Um Charles Bronson à brasileira
Estreia de 'Oeste Outra Vez' abre espaço em plataforma digital para o longa anterior do diretor Erico Rassi, 'Comeback', que traz Nelson Xavier na pele de um matador

Laureado com o Kikito de Melhor Filme no último Festival de Gramado pela demolidora mirada sob os códigos da masculinidade, "Oeste Outra Vez" estreou no último fim de semana atraindo holofotes para a obra de seu diretor, o goiano Erico Rassi. O interesse por seu modo autoral de devassar instituições (morais) a partir da geografia do Centro-Oeste assegurou espaço a seu longa-metragem anterior, "Comeback" (2016), num streaming faminto por brasilidade, o Sesc Digital.
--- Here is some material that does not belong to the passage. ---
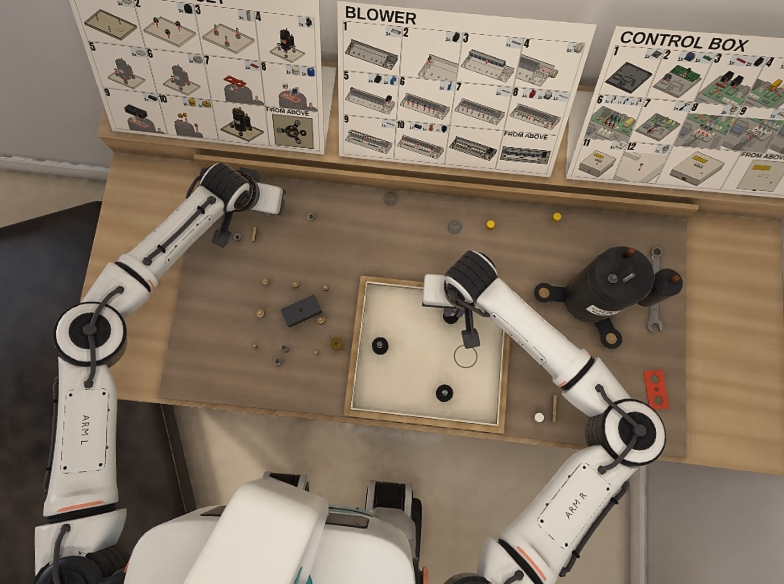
A plataforma digital do Sesc São Paulo pode ser acessada em todo o país, pelo site sesc.digital ou por meio do aplicativo Sesc Digital, disponível para download nas lojas Google Play e App Store. Tem muita pérola por lá (como "Luz Nas Trevas", de Helena Ignez, e "Paradise Now"), mas a de Rassi se impõe por ser o canto de cisne de Nelson Xavier (1941-2017), um dos maiores atores do país.
Espécie de cerimônia do adeus disfarçada de thriller, centrada na ética dos matadores de aluguel, "Comeback" rendeu a Xavier o troféu Redentor de Melhor Ator no Festival do Rio de 2016, num empate com Julio Andrade (laureado por "Redemoinho" e "Sob Pressão"). Visto em sucessos de bilheteria como "Chico Xavier" (2010), o ator paulista que foi o Lampião da TV Globo trazia no currículo troféus em Gramado e em Brasília (por "A Despedida" e "O Mágico e o Delegado"), além de ter um Urso de Prata, dado a ele e a Ruy Guerra na Berlinale de 1978, por "A Queda".
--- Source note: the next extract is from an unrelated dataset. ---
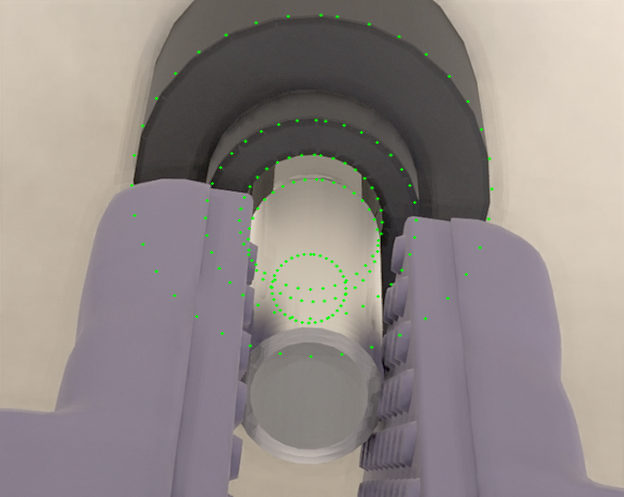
Rassi soube extrair o melhor dele em sua imersão numa narrativa digna de "Onde Os Fracos Não Têm Vez" (2007), dos irmãos Coen. Não teve medo de diluir os signos cinéfilos da violência - qual os Coen fazem sempre.
Mesmo nos mais ferrenhos debates sobre a necessidade do "filme de gênero" no cinema brasileiro, é raro se ouvir falar na importância do thriller de ação como um caminho para mobilizar plateias, apesar de toda a importância que o filão teve para a educação audiovisual das gerações criadas nos anos 1980 e 90.
Sob esse (e outros) prisma(s), "Comeback" merece loas: além de ter uma série qualidades em termos narrativos, a produção dirigida por Rassi é um exemplar nacional raro da linhagem da adrenalina. Lembra aquelas fitas com Charles Bronson (1921-2003) do "Domingo Maior" de outrora, tipo "Jogo Sujo" (1973).
Narrativa crepuscular afinada coma percepção da finitude, "Comeback" põe Xavier na pele de um matador de aluguel. Toca Altemar Dutra e dá para se ouvir Manolo Otero, como indícios de um ranço breganejo em um universo no qual matar dá orgulho. A trilha sonora dá um cheiro de nostalgia a esse neowestern. Sempre atento à ideia do sucateamento de valores pretéritos, a direção de Rassi flerta com as cartilhas de filmes de ação mais artesanais, como os cults de Don Siegel "(Os Impiedosos") e (sobretudo) de Michael Winner ("Desejo de Matar"), com direito à criação de um personagem maior do que o filme: Amador, o gatilho relâmpago (hoje enferrujado) vivido por Xavier. Seu carisma serve de bússola a um percurso por veredas que um dia foram banhadas a sangue.
Muita gente diz que ele pintou e bordou quando moço, de arma na mão. Uns dizem que ele é só um poço de bravatas. Há quem enxergue nele um ferrabrás (ainda) a ser temido. O enredo filmado por Rassi acompanha as estratégias se sobrevivência de Amador na conjuntura das maquininhas de caçar níqueis e de seu desejo de assassinar de novo, por respeito. Sua luta espelha o pecado do etarismo, que ainda é cometido pela sociedade brasileira em desrespeito a pessoas que viveram muitas primaveras. Amador é uma delas. Das mais perigosas.